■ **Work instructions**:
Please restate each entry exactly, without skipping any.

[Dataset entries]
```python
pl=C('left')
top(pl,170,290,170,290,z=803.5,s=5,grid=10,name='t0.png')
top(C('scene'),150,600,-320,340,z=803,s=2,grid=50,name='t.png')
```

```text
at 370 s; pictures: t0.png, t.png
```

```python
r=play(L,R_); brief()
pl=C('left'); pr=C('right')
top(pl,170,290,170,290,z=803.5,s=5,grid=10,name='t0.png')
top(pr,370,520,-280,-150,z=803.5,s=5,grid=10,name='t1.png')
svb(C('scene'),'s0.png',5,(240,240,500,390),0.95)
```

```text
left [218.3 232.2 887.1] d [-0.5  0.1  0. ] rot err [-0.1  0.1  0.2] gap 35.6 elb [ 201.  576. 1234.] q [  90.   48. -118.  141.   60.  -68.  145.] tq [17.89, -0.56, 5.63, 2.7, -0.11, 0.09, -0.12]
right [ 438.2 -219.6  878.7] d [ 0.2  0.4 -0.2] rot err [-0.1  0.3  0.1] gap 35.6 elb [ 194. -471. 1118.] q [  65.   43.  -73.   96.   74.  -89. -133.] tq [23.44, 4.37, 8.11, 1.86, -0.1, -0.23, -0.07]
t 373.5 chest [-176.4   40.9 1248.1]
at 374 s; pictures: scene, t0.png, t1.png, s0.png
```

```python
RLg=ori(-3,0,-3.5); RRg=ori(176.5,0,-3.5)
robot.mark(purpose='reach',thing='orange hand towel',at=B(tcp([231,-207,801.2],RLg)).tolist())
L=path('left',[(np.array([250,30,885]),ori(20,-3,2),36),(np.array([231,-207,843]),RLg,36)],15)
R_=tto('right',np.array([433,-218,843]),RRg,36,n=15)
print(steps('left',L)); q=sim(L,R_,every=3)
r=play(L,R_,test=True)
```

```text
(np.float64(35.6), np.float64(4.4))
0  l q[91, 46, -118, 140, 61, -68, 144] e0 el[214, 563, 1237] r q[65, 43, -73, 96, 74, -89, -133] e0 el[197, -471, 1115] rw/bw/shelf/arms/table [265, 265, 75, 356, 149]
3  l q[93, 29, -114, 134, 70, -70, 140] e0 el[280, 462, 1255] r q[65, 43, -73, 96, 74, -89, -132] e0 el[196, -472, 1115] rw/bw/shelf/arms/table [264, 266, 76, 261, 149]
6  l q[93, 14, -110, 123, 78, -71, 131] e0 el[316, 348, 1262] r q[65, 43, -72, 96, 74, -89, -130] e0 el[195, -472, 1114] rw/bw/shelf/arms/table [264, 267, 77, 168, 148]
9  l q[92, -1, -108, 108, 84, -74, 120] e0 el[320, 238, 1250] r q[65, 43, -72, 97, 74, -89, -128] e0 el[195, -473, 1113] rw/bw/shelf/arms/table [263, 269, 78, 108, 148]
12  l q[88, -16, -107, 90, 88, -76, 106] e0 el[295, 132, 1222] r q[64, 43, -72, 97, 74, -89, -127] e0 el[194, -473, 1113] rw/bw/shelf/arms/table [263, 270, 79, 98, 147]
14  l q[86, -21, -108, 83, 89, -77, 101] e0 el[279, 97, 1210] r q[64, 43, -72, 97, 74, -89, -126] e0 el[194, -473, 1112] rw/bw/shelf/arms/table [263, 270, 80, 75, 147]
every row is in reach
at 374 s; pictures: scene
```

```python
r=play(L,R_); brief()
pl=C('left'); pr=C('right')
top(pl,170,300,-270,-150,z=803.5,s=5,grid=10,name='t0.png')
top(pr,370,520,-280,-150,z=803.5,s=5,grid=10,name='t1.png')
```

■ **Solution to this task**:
```python
pl=C('left')
top(pl,170,290,170,290,z=803.5,s=5,grid=10,name='t0.png')
top(C('scene'),150,600,-320,340,z=803,s=2,grid=50,name='t.png')
```

```text
at 370 s; pictures: t0.png, t.png
```

```python
r=play(L,R_); brief()
pl=C('left'); pr=C('right')
top(pl,170,290,170,290,z=803.5,s=5,grid=10,name='t0.png')
top(pr,370,520,-280,-150,z=803.5,s=5,grid=10,name='t1.png')
svb(C('scene'),'s0.png',5,(240,240,500,390),0.95)
```

```text
left [218.3 232.2 887.1] d [-0.5  0.1  0. ] rot err [-0.1  0.1  0.2] gap 35.6 elb [ 201.  576. 1234.] q [  90.   48. -118.  141.   60.  -68.  145.] tq [17.89, -0.56, 5.63, 2.7, -0.11, 0.09, -0.12]
right [ 438.2 -219.6  878.7] d [ 0.2  0.4 -0.2] rot err [-0.1  0.3  0.1] gap 35.6 elb [ 194. -471. 1118.] q [  65.   43.  -73.   96.   74.  -89. -133.] tq [23.44, 4.37, 8.11, 1.86, -0.1, -0.23, -0.07]
t 373.5 chest [-176.4   40.9 1248.1]
at 374 s; pictures: scene, t0.png, t1.png, s0.png
```

```python
RLg=ori(-3,0,-3.5); RRg=ori(176.5,0,-3.5)
robot.mark(purpose='reach',thing='orange hand towel',at=B(tcp([231,-207,801.2],RLg)).tolist())
L=path('left',[(np.array([250,30,885]),ori(20,-3,2),36),(np.array([231,-207,843]),RLg,36)],15)
R_=tto('right',np.array([433,-218,843]),RRg,36,n=15)
print(steps('left',L)); q=sim(L,R_,every=3)
r=play(L,R_,test=True)
```

```text
(np.float64(35.6), np.float64(4.4))
0  l q[91, 46, -118, 140, 61, -68, 144] e0 el[214, 563, 1237] r q[65, 43, -73, 96, 74, -89, -133] e0 el[197, -471, 1115] rw/bw/shelf/arms/table [265, 265, 75, 356, 149]
3  l q[93, 29, -114, 134, 70, -70, 140] e0 el[280, 462, 1255] r q[65, 43, -73, 96, 74, -89, -132] e0 el[196, -472, 1115] rw/bw/shelf/arms/table [264, 266, 76, 261, 149]
6  l q[93, 14, -110, 123, 78, -71, 131] e0 el[316, 348, 1262] r q[65, 43, -72, 96, 74, -89, -130] e0 el[195, -472, 1114] rw/bw/shelf/arms/table [264, 267, 77, 168, 148]
9  l q[92, -1, -108, 108, 84, -74, 120] e0 el[320, 238, 1250] r q[65, 43, -72, 97, 74, -89, -128] e0 el[195, -473, 1113] rw/bw/shelf/arms/table [263, 269, 78, 108, 148]
12  l q[88, -16, -107, 90, 88, -76, 106] e0 el[295, 132, 1222] r q[64, 43, -72, 97, 74, -89, -127] e0 el[194, -473, 1113] rw/bw/shelf/arms/table [263, 270, 79, 98, 147]
14  l q[86, -21, -108, 83, 89, -77, 101] e0 el[279, 97, 1210] r q[64, 43, -72, 97, 74, -89, -126] e0 el[194, -473, 1112] rw/bw/shelf/arms/table [263, 270, 80, 75, 147]
every row is in reach
at 374 s; pictures: scene
```

```python
r=play(L,R_); brief()
pl=C('left'); pr=C('right')
top(pl,170,300,-270,-150,z=803.5,s=5,grid=10,name='t0.png')
top(pr,370,520,-280,-150,z=803.5,s=5,grid=10,name='t1.png')
```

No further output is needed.